Most of the things depicted in this book of site photography seem barely attached to the ground, or about to fall over. Heavy-looking rock monuments, attempting to convey a fixed history, seem more like imported thought bubbles, and the buildings, in this normally deep-rooted land of Massachusetts, are depicted here as temporary sheds and flimsy, disintegrating ephemera. The flotsam of occupation. Another entry in the lengthening line up of publisher George F. Thompson’s output, which spans decades and includes some of the best books about places out there.

Nineteen Reservoirs: On Their Creation and the Promise of Water for New York City, by Lucy Sante, 2022

Croton, Ashokan, Schoharie, Rondout, Neversink, Pepacton, Cannonsville: these are the places where New York City is plugged into the ground; its hinterlands; its sacrificial infrastructure; its “Chinatown.” Ideally the massively extended watershed of the nation’s largest city would be as familiar to the city’s residents as its museums, businesses, and cultural landmarks are. This book, written by Lucy Sante, who teaches writing and photography at Bard, gets us a bit closer. Wish though that the designers had decided it was more of a photography book, as many of the great historic photos spanning the spread are lost in the gutter.

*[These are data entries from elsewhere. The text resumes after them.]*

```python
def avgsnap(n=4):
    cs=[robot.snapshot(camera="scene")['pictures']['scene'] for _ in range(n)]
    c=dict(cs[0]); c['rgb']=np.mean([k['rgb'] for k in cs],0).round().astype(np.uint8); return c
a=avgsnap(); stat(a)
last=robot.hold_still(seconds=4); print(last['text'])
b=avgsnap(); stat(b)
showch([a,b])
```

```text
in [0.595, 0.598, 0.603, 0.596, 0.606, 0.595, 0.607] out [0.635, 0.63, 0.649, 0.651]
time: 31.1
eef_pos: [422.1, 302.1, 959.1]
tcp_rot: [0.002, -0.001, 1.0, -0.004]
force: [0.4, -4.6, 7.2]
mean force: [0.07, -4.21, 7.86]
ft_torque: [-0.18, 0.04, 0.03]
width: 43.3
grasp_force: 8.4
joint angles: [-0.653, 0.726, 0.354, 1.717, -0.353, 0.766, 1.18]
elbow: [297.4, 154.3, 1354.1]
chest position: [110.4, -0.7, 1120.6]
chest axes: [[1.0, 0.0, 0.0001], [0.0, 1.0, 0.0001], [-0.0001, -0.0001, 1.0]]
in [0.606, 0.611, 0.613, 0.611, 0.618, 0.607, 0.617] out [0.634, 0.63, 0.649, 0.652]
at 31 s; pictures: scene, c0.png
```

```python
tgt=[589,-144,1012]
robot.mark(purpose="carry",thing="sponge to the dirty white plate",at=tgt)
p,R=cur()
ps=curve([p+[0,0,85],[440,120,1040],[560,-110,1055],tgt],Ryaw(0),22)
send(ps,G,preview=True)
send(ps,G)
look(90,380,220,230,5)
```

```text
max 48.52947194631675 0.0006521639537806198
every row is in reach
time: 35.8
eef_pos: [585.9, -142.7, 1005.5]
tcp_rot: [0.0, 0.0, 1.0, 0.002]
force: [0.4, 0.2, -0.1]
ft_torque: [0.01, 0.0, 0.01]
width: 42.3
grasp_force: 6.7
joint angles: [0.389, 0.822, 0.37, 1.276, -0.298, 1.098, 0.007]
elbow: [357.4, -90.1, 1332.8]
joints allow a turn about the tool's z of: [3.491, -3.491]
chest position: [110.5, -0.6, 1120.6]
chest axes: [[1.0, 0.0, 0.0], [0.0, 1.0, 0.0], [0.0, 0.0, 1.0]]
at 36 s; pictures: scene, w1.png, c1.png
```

Underground Empires: Two Centuries of Exploration, Adventure & Enterprise in New York’s Cave Country, by Dana Cudmore, 2021

A recent local history book about one of the oldest show caves in the nation, Howe Caverns in Upstate New York. The cave opened to the public in 1842, a few years after the more famous and mammoth Mammoth Cave in Kentucky, and decades before Luray Caverns in Virginia (with its spectacular stalacpipe organ). Howe, long known as a conservative 1950s-kind of cave development (in contrast at least to Secret Caverns, the ragged underdog cave nearby), has had a new owner since 2007, who has made some changes, such as introducing specialized nude tours, and plans to turn the site into a major resort and casino complex.

Shantyboat: A River Way of Life, by Harlan Hubbard, 1953 (University of Kentucky Press edition, 1977)

The modesty of the life and art of Harland Hubbard and his wife Anna is an inspiration to those who stumble on this old book, which was helped into a wider audience by this edition with an introduction by Wendell Berry, a Hubbard fan. The Hubbards built a shanty boat in 1944, and with their dogs, floated under their own power down the Ohio and the Mississippi over a few years, playing music, painting, writing, cooking, and living day to day, outside of the economy. Once the journey ended, they settled at Payne Hollow, near Louisville, on a steep bank of the Ohio, where they built a house and lived in the same way for many more years (and he wrote a book about that too). The ruins of their homestead recently changed hands, and an effort to restore their legacy has begun, hopefully not too late for the world.